Em tempos de revelações bombásticas sobre os sofisticados métodos do crime organizado para lavar bilhões de reais, uma contradição ronda as iniciativas dos Três Poderes para incrementar o combate às fraudes. Uma nova trilha para a lavagem de recursos ilícitos foi aberta com uma decisão liminar do corregedor Nacional de Justiça, o ministro Mauro Campbell Marques, em novembro de 2024, ao definir que basta um instrumento particular, sem registro público, para validar formalmente uma operação de compra e venda de imóveis com alienação fiduciária em garantia.

A liminar suspendeu os efeitos dos Provimentos nº 172 e 175 do Conselho Nacional de Justiça (CNJ), o que passou a permitir que todos os contratos de compra e venda de imóveis baseados em garantia por alienação fiduciária, mesmo os realizados fora do Sistema de Financiamento Imobiliário (SFI) e ao Sistema Financeiro de Habitação (SFH), dispensem a necessidade da escritura pública.

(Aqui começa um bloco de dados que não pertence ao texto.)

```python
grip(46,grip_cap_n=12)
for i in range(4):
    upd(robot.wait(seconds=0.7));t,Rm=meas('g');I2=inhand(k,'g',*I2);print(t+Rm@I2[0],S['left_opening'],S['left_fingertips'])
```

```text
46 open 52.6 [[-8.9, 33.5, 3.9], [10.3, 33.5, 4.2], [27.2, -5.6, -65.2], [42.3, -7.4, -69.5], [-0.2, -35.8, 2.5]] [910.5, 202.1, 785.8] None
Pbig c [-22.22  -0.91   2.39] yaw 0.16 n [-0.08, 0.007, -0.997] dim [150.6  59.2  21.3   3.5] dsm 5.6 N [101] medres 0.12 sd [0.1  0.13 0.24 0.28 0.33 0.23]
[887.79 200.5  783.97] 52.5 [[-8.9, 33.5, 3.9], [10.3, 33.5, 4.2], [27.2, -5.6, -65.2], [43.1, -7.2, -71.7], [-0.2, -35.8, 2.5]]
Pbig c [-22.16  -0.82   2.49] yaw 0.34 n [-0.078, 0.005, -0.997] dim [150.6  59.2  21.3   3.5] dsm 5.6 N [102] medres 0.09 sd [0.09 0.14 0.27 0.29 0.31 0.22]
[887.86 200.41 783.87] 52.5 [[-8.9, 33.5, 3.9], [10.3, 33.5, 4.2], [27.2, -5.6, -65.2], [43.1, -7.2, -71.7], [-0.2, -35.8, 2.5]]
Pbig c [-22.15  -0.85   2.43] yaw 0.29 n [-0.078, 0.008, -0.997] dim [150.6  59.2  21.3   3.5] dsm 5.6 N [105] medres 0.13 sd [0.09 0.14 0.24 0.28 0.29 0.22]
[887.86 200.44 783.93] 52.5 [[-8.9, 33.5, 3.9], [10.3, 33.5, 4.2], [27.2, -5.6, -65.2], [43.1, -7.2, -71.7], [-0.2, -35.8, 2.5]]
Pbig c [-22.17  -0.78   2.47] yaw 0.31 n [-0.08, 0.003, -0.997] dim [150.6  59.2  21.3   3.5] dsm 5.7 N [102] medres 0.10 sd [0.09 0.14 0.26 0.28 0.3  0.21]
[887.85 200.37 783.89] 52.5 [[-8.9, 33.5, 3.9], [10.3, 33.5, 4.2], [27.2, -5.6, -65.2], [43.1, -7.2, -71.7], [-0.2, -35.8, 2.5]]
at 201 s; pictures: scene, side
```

Na decisão, o corregedor acolheu o argumento do Ministério da Fazenda, apresentado pela Advocacia Geral da União (AGU), de que isso traria mais agilidade e menos custos, baseado em um estudo de impacto econômico elaborado pelo mercado imobiliário. Mas a medida tem efeitos colaterais no controle e na prevenção de operações fraudulentas.

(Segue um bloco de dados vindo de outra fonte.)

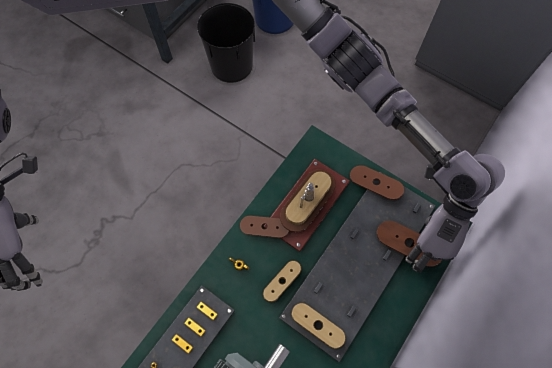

“A escritura pública representa importante mecanismo de controle, segurança e rastreabilidade das operações de grande valor, que serve para dificultar a ação da criminalidade interessada em ocultar ativos”, avalia o professor Leandro Sarcedo, da Faculdade de Direito da USP. O advogado criminalista destaca a criatividade e o oportunismo do crime organizado revelados pelas recentes investigações da Operação Carbono Oculto, que desarticulou esquema no setor de combustíveis, responsável pela movimentação de mais de uma centena de bilhões de reais. “Essa operação colocou o Ministério Público do Estado de São Paulo, a Polícia Federal e a Receita na Avenida Faria Lima, símbolo de poder econômico e sofisticação de São Paulo e do Brasil, e devia servir de exemplo do tamanho do problema que estamos enfrentando em relação à infiltração do crime organizado nas instituições sociais e mesmo do Estado”, alerta Sarcedo.

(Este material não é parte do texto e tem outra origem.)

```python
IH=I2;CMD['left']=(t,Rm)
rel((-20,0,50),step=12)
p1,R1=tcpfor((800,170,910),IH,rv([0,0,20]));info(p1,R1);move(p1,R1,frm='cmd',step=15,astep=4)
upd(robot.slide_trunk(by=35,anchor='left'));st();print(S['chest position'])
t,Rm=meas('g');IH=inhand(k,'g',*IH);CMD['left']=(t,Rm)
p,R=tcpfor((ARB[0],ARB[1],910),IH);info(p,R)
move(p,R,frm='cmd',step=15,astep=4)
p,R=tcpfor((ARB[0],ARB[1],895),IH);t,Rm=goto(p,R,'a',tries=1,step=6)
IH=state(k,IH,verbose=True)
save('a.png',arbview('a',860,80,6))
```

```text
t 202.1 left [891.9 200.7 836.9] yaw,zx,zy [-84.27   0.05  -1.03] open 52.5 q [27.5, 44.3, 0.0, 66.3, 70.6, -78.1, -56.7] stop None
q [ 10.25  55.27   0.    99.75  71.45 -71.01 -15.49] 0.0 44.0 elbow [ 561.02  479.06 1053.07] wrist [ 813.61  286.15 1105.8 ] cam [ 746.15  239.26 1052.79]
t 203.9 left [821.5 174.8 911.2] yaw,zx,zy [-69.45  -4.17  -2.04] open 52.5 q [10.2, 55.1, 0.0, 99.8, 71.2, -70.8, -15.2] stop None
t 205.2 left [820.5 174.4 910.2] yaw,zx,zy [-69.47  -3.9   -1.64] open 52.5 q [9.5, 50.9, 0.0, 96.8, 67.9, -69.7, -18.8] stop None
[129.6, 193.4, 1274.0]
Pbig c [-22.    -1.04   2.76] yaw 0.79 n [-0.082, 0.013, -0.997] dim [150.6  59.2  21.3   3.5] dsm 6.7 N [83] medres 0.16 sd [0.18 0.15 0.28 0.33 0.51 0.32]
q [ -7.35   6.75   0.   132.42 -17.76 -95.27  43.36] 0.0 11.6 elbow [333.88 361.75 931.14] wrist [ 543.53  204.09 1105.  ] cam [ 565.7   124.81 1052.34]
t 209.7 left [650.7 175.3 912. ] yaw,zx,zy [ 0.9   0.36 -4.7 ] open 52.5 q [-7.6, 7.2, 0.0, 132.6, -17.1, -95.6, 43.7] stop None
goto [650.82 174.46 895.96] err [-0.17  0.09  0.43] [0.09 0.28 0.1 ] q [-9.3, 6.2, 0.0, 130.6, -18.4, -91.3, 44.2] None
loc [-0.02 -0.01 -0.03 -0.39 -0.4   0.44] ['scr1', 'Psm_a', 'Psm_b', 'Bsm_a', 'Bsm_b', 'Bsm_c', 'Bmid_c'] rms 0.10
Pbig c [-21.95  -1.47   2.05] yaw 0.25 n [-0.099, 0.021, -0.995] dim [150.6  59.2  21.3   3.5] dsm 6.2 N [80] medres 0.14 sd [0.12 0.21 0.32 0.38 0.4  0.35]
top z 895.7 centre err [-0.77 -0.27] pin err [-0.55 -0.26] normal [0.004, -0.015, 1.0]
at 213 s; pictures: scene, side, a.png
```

Desde fevereiro de 2020, os cartórios são obrigados a comunicar o COAF a respeito de transações de compra e venda de imóveis, procurações, dívidas e registros de empresas que gerem suspeitas. Porém, com a dispensa da escritura pública em algumas operações, os tabeliães têm menos possibilidades de produção de COS (Comunicação de Operação Suspeita) ao COAF e de DOI (Declaração sobre Operações Imobiliárias) à Receita Federal. Essa fragilização de defesas institucionais no mercado imobiliário chega justamente em um momento de crescente preocupação com crimes econômicos, como o caso do Banco Master, talvez o mais ruidoso da história do sistema bancário brasileiro.